Preliminary Studies on the Folding Mechanism of Phenylalanine Hydroxylase.

CASTRO I; SANTOS J; BREDESTON L

Congreso; Reunión anueal de SAB; 2014

Sociedad Argentína de Biofísica

Preliminary Studies on the Folding Mechanism of Phenylalanine Hydroxylase Castro I, Santos J and Bredeston L IQUIFIB (UBA-CONICET)/ Departamento de Química Biológica, Facultad de Farmacia y Bioquímica, Universidad de Buenos Aires, Argentina. ignacas22@gmail.com Phenylalanine hydroxylase from Legionella pneumophila (LpPAH) catalyzes the hydroxylation of L-Phe to L-Tyr using tetrahydrobiopterin (BH4) and non-heme Fe2+ additional substrate with an optimum temperature at 45oC. LpPAH is a 272-residue protein which has a mixed α/β topology that forms a dimer characterized by a large interface. Noteworthy, this protein showed high thermostability, with a reported Tm of 79 °C (1) suggesting that the interface between monomers may be the source of the high stability observed. Here, we have ask how coupled the global stability of the dimer and monomers are. The protein was purified from E. coli (35mg/mL) and its conformation was studied. Far-UV CD was compatible with the expected native LpPAH secondary structure. Near-UV CD exhibits signatures of asymmetric environments for for Trp and Phe residues, suggesting a rigid tertiary/quaternary structure. Unfolding followed by Trp fluorescence was carried out.
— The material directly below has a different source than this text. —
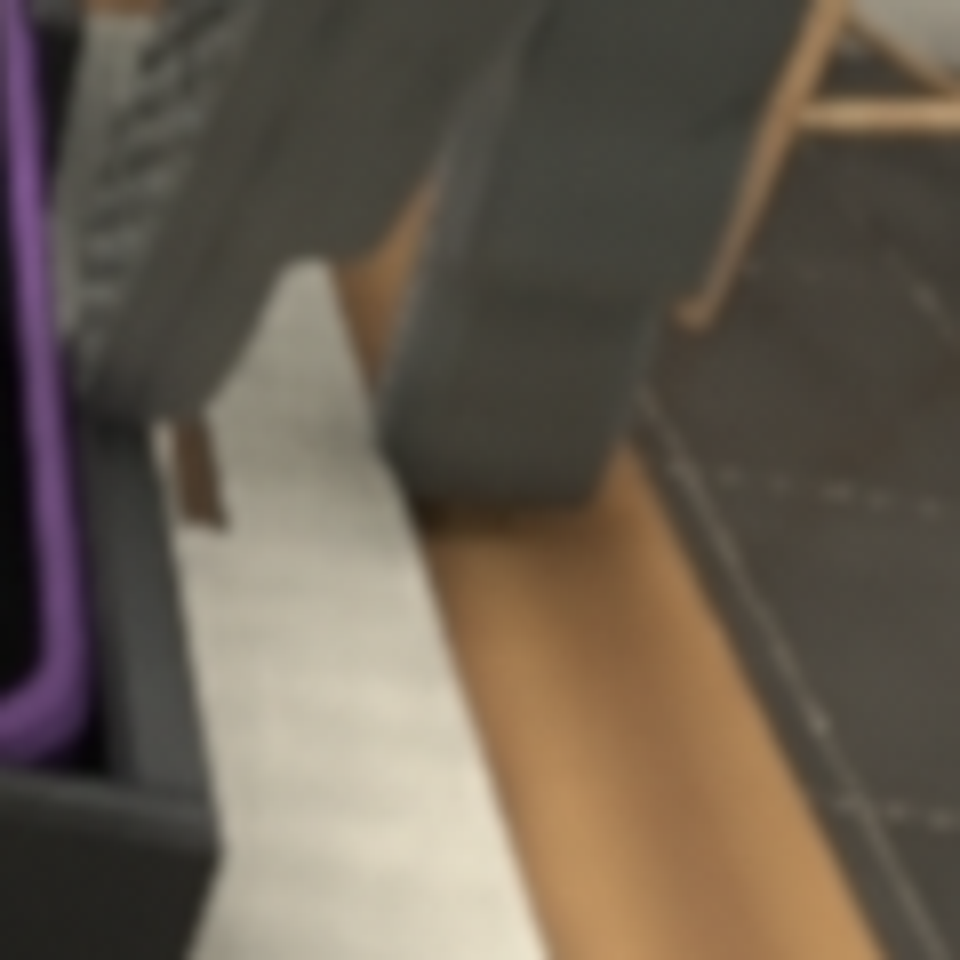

We detected an intermediate (Ieq) state that exhibits a significant decrease in Trp fluorescence intensity by comparison with the native state, whereas Trp residues seem to be in average partially exposed to the solvent as judged by the center of mass of emission spectra and by comparison to the unfolded LpPAH. Work on the hydrodynamic behavior of LpPAH by SEC-FPLC and light scattering is under progress to determine whether the first transition in the equilibrium unfolding includes loss of quaternary structure. With financial support of UBA, CONICET and ANPCyT. 1- Flydal MI et al. PLoS One. 2012;7(9):e46209.